Lance Corporal Frederick Holmes

Performances of the same play at the Hippodrome, Coventry in the following month were accompanied by ‘special war films’.
And I noticed an advertisement for Submarine F7 (not a play I have researched) in York in August 1915 which announced that each performance would be attended by Corporal F. W. Holmes V.C., M.M.: ‘Corporal Holmes is the only living soldier who is the proud wearer of both crosses, the M.M. being in France what the V.C. stands for in England’. Frederick Holmes from Bermondsey, London, then a Lance Corporal in the King’s Own Yorkshire Light Infantry, had been decorated for an action on 26 August 1914 at Le Cateau on the Western Front.

I have found very little information about the audiences’ responses apart from generalised statements that they enjoyed a play and enthusiastically applauded it. Coming Home was described as ‘a play for the soldiers. A play for mothers. A play for sweethearts who have prayed and longed for those two words – Coming Home’, and that view of the prospective audience is unsurprisingly confirmed by an earlier review of Called Up which noted that ‘it … appeals, perhaps particularly, to women with husbands, sons or sweethearts at the war, and who necessarily form the larger part of entertainment patrons’.
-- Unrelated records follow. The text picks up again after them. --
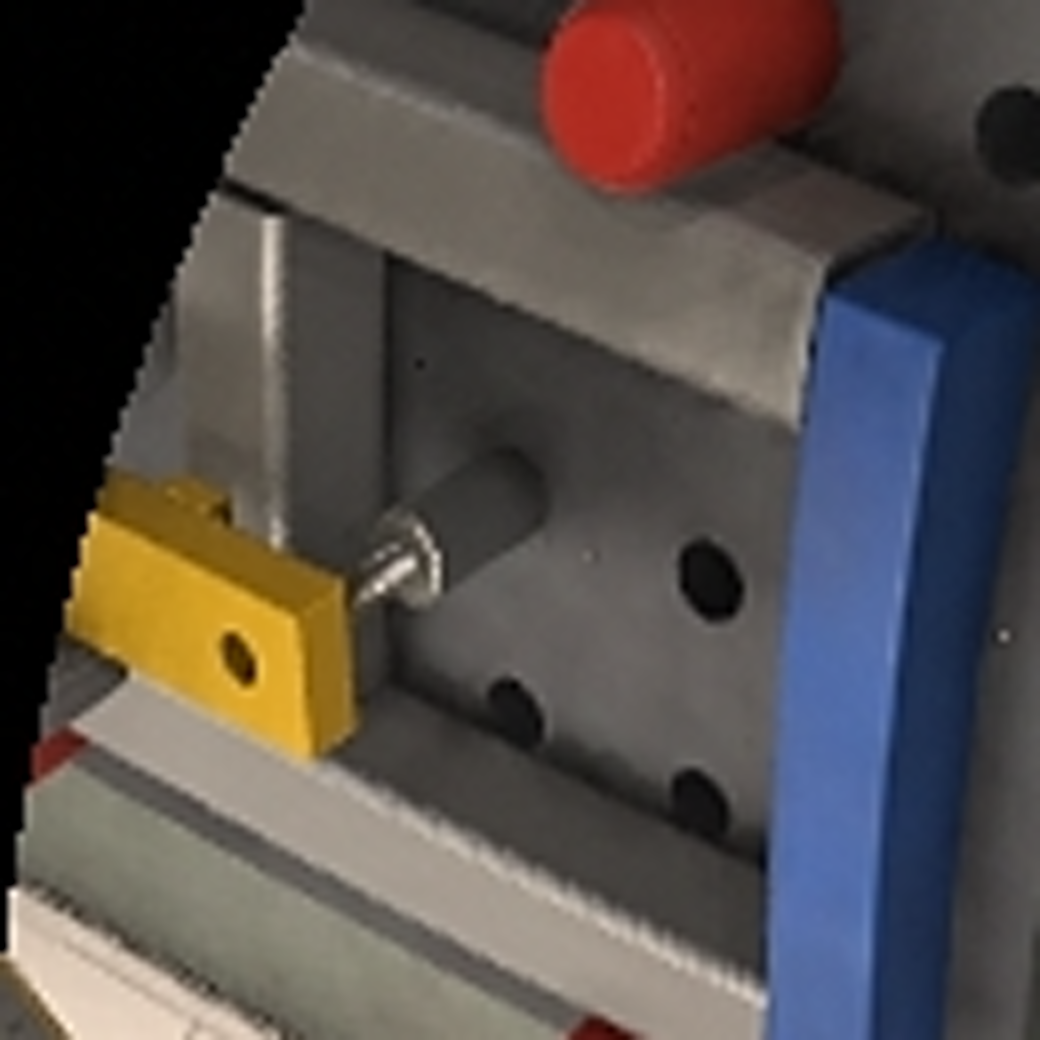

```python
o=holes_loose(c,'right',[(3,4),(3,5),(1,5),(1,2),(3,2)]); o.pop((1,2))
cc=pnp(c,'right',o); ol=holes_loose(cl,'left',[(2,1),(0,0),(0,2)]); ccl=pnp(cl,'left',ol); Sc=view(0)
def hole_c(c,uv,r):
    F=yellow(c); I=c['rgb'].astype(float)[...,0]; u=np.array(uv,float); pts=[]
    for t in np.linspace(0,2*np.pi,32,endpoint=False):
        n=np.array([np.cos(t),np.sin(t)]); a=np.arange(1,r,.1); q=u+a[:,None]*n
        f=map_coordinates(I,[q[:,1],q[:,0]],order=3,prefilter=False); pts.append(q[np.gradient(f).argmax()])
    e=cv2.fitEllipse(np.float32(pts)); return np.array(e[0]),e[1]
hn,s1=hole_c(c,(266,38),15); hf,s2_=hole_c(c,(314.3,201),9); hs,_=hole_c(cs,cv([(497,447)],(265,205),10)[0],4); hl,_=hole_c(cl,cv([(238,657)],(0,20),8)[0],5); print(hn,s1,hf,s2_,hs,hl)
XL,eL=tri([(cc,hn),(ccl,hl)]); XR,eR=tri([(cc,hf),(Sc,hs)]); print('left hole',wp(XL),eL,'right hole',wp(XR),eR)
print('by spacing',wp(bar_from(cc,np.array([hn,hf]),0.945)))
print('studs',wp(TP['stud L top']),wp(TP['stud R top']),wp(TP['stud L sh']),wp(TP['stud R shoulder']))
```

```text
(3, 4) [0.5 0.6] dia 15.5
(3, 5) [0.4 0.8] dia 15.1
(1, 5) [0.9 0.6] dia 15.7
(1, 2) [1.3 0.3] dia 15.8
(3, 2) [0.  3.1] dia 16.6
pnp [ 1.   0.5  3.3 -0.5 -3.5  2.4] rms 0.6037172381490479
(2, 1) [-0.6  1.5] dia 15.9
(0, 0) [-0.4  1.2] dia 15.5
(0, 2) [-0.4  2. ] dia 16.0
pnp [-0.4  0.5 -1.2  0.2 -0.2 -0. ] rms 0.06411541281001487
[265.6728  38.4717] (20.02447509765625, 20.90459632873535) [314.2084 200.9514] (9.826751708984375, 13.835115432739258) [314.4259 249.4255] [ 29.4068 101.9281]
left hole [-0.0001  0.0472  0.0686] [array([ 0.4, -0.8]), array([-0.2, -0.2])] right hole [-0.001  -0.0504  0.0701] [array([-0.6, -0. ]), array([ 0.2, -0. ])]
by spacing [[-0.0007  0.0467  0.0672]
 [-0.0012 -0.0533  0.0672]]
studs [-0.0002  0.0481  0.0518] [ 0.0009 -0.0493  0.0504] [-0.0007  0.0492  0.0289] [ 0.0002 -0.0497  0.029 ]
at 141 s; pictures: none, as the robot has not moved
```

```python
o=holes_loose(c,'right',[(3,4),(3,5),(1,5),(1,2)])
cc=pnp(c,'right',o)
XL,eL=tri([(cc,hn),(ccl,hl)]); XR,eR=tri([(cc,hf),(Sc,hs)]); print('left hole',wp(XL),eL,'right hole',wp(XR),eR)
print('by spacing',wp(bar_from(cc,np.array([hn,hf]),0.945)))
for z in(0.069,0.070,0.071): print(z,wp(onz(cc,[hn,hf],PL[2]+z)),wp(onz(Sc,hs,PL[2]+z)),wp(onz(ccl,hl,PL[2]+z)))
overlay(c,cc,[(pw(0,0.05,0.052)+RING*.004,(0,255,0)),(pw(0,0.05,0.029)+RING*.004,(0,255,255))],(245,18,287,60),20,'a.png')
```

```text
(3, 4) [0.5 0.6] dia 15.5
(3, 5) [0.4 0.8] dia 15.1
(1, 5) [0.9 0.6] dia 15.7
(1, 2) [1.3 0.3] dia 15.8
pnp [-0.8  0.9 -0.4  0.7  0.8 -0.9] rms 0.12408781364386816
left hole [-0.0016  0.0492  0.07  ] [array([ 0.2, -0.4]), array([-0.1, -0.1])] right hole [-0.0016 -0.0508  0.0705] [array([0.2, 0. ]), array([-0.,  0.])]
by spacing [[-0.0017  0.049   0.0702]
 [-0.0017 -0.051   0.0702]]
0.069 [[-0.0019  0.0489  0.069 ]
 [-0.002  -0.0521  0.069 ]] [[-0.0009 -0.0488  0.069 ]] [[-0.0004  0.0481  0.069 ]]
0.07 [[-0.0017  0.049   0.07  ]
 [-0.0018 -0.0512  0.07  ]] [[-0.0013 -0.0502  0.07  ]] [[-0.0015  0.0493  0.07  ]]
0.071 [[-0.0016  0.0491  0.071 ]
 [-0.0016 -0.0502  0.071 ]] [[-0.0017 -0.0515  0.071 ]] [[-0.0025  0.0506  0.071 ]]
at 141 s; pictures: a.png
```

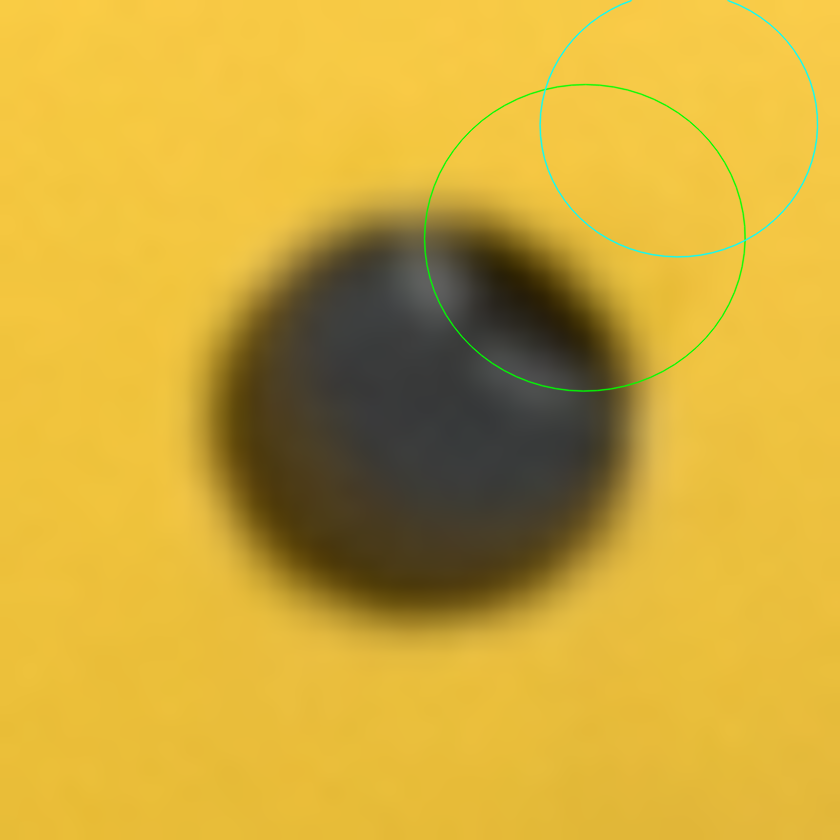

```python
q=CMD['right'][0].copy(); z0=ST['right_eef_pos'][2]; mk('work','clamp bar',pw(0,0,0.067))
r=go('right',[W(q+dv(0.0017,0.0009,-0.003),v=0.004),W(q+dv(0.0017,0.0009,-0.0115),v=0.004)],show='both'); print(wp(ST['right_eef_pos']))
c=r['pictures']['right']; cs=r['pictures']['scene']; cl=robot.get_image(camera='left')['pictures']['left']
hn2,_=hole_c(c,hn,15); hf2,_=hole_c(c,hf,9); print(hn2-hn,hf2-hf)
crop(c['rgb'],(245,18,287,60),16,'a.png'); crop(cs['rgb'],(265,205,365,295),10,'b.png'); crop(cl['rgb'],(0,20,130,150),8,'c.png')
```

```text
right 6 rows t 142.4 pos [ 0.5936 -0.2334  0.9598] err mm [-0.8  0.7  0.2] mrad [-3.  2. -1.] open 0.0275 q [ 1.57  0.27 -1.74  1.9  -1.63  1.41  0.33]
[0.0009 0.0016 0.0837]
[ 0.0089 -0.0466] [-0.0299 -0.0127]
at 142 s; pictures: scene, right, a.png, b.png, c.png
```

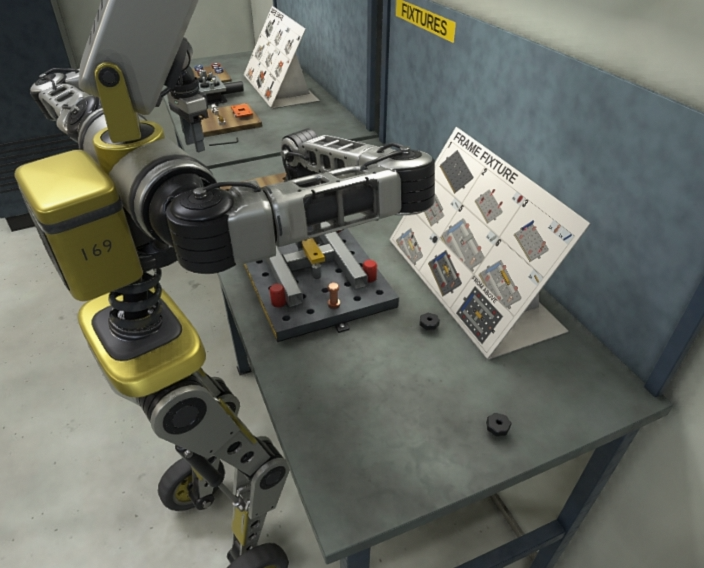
Some of the plays soon ceased to be relevant. The recruiting sketch One O’ Kitchener’s remained popular until around the time of the introduction of conscription in 1916; and Nosey Knows was last performed in December 1918. Others lived on. Coming Home was still being performed in November 1922; and Annajanska was revived professionally in 1930, 1939 and 1951 and was also performed by amateur groups: the Burnley Drama Guild in 1931, an Edinburgh group in 1936 and the Thurso Players in 1950.

Of course, whatever we find out about these plays is necessarily a snapshot of what was recorded in newspapers. New pages are being added all the time to the online resources and it is possible to search in the British Newspaper Archive (BNI) for pages that have been added since a specific date. At the risk of creating more work for ourselves, perhaps we ought, before the project is signed off, to look to see if there is any further information in newspapers recently added to the BNI.